Muni de son capital électoral qui s’érode au rythme du sablier de son quinquennat, le président de la République veut clairement casser la mainmise des partis sur la vie politique.

Le chômage stagne, le pays est en récession, l’Etat, surendetté, dépense chaque mois de l’argent qu’il n’a pas.

Lorsqu’un parti au pouvoir demande à ses partisans de manifester, cela sonne beaucoup plus qu’une menace contre toute opposition, plutôt qu’un simple droit constitutionnel.

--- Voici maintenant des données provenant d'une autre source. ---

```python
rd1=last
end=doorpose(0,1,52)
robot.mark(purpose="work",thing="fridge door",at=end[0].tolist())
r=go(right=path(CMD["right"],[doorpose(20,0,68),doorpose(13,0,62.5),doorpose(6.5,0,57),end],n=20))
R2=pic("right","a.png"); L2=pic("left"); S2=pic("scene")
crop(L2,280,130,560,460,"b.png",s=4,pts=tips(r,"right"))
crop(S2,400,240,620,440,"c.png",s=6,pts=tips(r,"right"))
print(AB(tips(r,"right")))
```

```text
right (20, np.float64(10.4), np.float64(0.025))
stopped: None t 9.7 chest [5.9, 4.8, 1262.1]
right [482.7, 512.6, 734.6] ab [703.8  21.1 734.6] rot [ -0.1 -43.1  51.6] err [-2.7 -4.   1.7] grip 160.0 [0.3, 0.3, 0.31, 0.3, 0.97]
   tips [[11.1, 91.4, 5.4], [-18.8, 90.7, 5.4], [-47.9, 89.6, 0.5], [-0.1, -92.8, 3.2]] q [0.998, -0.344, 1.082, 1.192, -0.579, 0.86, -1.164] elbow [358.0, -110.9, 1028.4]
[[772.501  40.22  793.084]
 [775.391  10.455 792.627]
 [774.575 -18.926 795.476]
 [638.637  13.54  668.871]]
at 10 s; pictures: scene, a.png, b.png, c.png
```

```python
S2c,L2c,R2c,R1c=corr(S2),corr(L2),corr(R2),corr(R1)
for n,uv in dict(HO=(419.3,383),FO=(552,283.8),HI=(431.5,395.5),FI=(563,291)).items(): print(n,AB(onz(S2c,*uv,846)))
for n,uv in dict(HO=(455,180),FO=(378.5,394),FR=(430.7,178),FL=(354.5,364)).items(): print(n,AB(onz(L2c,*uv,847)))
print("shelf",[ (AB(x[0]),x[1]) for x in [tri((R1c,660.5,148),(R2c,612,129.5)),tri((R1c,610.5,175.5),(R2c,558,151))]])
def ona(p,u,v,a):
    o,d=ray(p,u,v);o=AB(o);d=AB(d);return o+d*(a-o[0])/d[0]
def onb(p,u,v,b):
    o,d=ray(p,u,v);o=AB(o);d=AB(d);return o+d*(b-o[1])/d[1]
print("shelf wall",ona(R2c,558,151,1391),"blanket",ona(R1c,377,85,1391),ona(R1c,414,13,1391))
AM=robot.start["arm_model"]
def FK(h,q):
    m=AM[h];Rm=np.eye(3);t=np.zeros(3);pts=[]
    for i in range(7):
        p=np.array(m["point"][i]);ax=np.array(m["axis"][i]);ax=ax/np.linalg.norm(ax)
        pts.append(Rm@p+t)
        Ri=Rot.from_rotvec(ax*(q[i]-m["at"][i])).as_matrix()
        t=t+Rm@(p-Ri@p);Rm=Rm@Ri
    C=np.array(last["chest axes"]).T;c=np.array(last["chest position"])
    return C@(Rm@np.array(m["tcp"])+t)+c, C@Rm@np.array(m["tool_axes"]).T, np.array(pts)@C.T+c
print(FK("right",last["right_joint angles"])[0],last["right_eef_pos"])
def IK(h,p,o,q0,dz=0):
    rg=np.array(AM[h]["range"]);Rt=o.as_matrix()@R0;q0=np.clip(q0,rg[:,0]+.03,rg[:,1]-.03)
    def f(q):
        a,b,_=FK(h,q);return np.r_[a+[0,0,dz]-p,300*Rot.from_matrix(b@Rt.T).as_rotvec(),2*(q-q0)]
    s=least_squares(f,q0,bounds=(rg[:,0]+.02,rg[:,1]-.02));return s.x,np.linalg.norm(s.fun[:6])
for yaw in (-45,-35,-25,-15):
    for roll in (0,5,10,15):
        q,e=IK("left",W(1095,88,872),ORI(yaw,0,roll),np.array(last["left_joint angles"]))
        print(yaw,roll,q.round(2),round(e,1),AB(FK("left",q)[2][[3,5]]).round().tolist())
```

Maître d’un jeu d’échecs grandeur nature, le Président de la République Kaïs Saïed se montre intransigeant, voire frappé d’une sorte de syndrome autistique.  Depuis le déclenchement des hostilités politiques entre Carthage, d’un côté, la Kasbah et sa ceinture politique de l’autre, toutes les tentatives de médiation ont quasiment échoué. L’entêtement du Chef du gouvernement, qui n’a pas obtempéré en mettant à l’écart des ministres déclarés persona non grata par le palais, a fini par renforcer celui du Président de la République. Désormais, le ton est haussé, volontairement ostentatoire pour entretenir une popularité synonyme de légitimité. Il est clair pour l’ensemble des observateurs politiques que le Chef de l’Etat souhaite voir sur son bureau une lettre de démission de Hichem Mechichi, ou mieux une motion de censure qui mettrait fin à sa courte carrière politique.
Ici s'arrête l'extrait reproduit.